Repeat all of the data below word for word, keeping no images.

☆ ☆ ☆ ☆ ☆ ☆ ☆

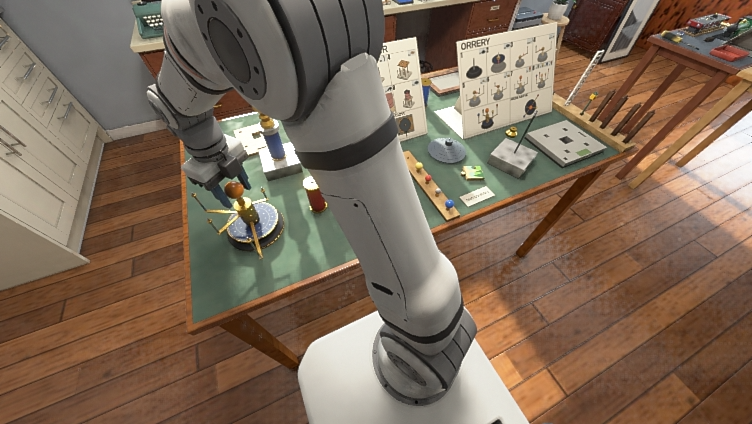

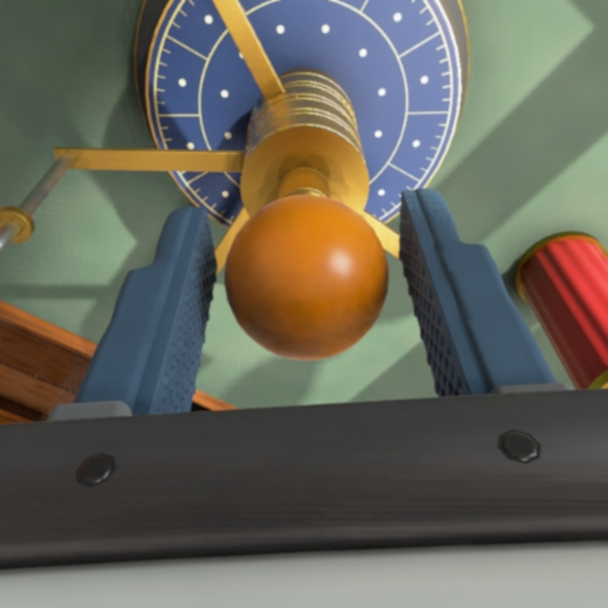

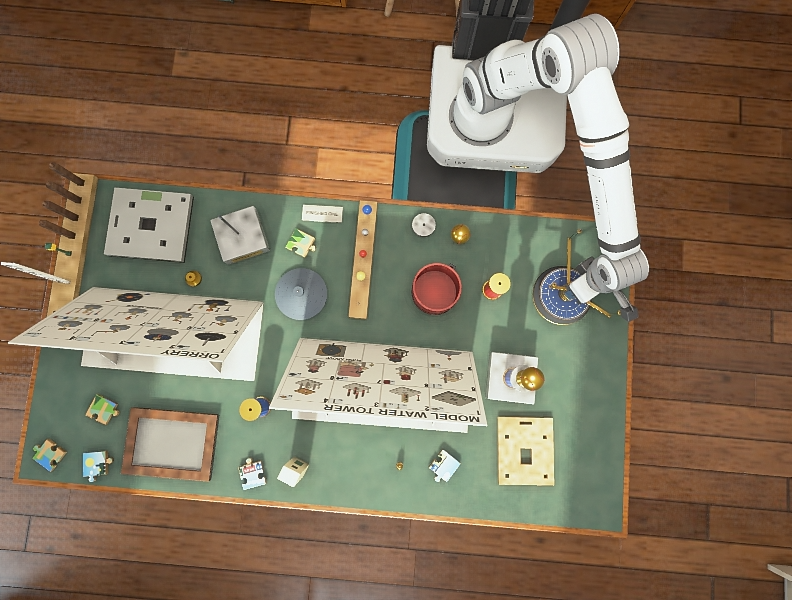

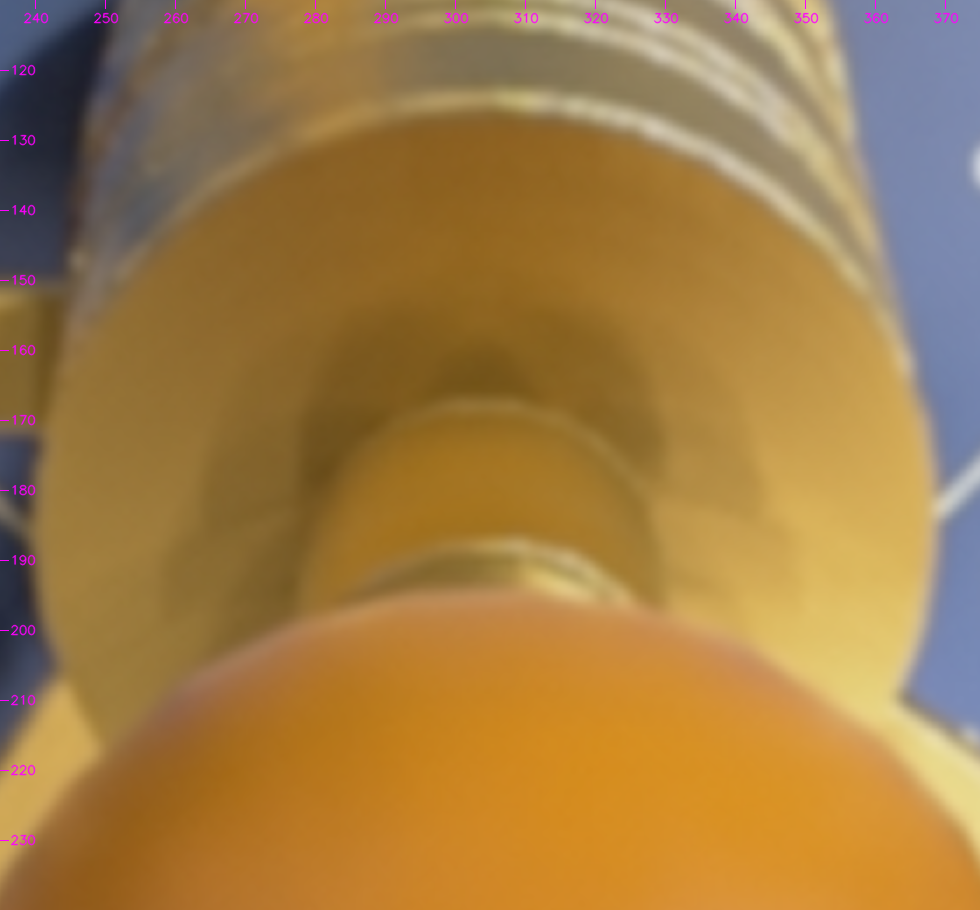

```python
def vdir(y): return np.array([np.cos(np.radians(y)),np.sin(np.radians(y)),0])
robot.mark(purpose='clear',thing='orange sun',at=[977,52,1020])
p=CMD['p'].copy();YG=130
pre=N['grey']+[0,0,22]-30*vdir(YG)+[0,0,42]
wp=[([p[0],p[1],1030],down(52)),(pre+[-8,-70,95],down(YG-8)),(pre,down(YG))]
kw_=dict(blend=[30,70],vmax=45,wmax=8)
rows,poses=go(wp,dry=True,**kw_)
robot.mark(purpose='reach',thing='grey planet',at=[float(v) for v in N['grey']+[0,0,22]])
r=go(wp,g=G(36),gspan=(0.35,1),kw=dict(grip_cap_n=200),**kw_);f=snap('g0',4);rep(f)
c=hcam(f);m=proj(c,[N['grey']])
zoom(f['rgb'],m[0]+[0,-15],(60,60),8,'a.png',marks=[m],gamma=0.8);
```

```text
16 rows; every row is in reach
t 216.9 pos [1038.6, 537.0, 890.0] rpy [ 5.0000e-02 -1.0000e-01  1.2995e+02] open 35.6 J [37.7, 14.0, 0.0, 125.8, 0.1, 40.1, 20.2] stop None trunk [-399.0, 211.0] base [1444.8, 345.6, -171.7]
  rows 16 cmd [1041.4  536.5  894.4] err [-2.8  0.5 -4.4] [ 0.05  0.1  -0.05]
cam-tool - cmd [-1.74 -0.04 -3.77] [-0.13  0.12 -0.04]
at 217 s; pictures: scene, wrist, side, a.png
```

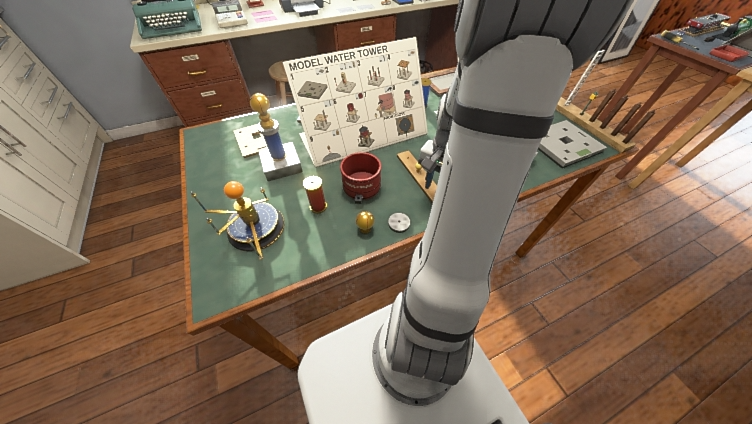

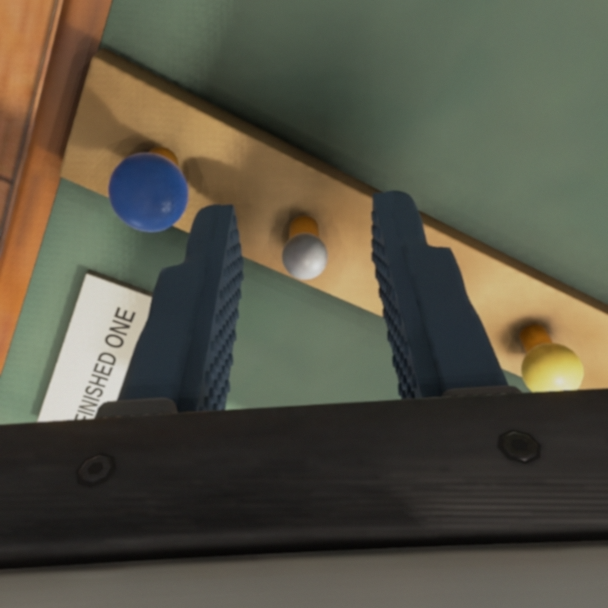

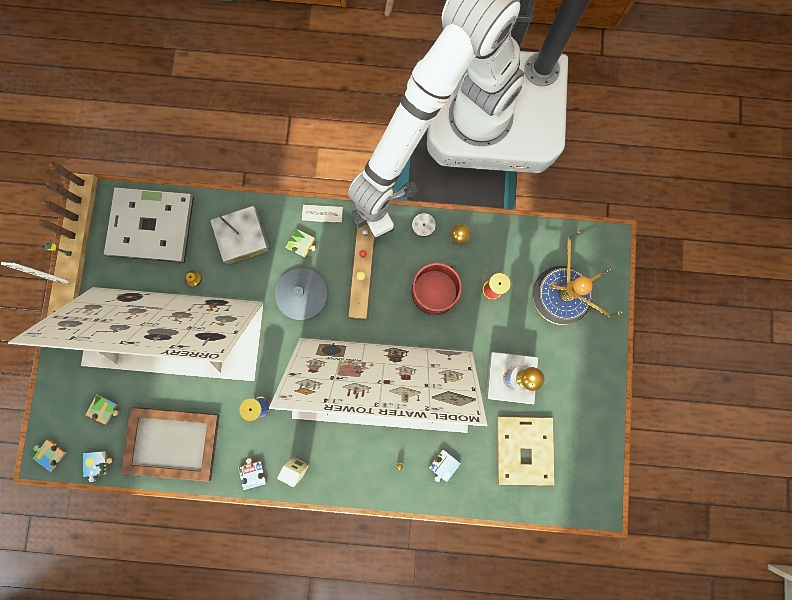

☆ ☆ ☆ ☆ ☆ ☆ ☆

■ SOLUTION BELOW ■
```python
def vdir(y): return np.array([np.cos(np.radians(y)),np.sin(np.radians(y)),0])
robot.mark(purpose='clear',thing='orange sun',at=[977,52,1020])
p=CMD['p'].copy();YG=130
pre=N['grey']+[0,0,22]-30*vdir(YG)+[0,0,42]
wp=[([p[0],p[1],1030],down(52)),(pre+[-8,-70,95],down(YG-8)),(pre,down(YG))]
kw_=dict(blend=[30,70],vmax=45,wmax=8)
rows,poses=go(wp,dry=True,**kw_)
robot.mark(purpose='reach',thing='grey planet',at=[float(v) for v in N['grey']+[0,0,22]])
r=go(wp,g=G(36),gspan=(0.35,1),kw=dict(grip_cap_n=200),**kw_);f=snap('g0',4);rep(f)
c=hcam(f);m=proj(c,[N['grey']])
zoom(f['rgb'],m[0]+[0,-15],(60,60),8,'a.png',marks=[m],gamma=0.8);
```

```text
16 rows; every row is in reach
t 216.9 pos [1038.6, 537.0, 890.0] rpy [ 5.0000e-02 -1.0000e-01  1.2995e+02] open 35.6 J [37.7, 14.0, 0.0, 125.8, 0.1, 40.1, 20.2] stop None trunk [-399.0, 211.0] base [1444.8, 345.6, -171.7]
  rows 16 cmd [1041.4  536.5  894.4] err [-2.8  0.5 -4.4] [ 0.05  0.1  -0.05]
cam-tool - cmd [-1.74 -0.04 -3.77] [-0.13  0.12 -0.04]
at 217 s; pictures: scene, wrist, side, a.png
```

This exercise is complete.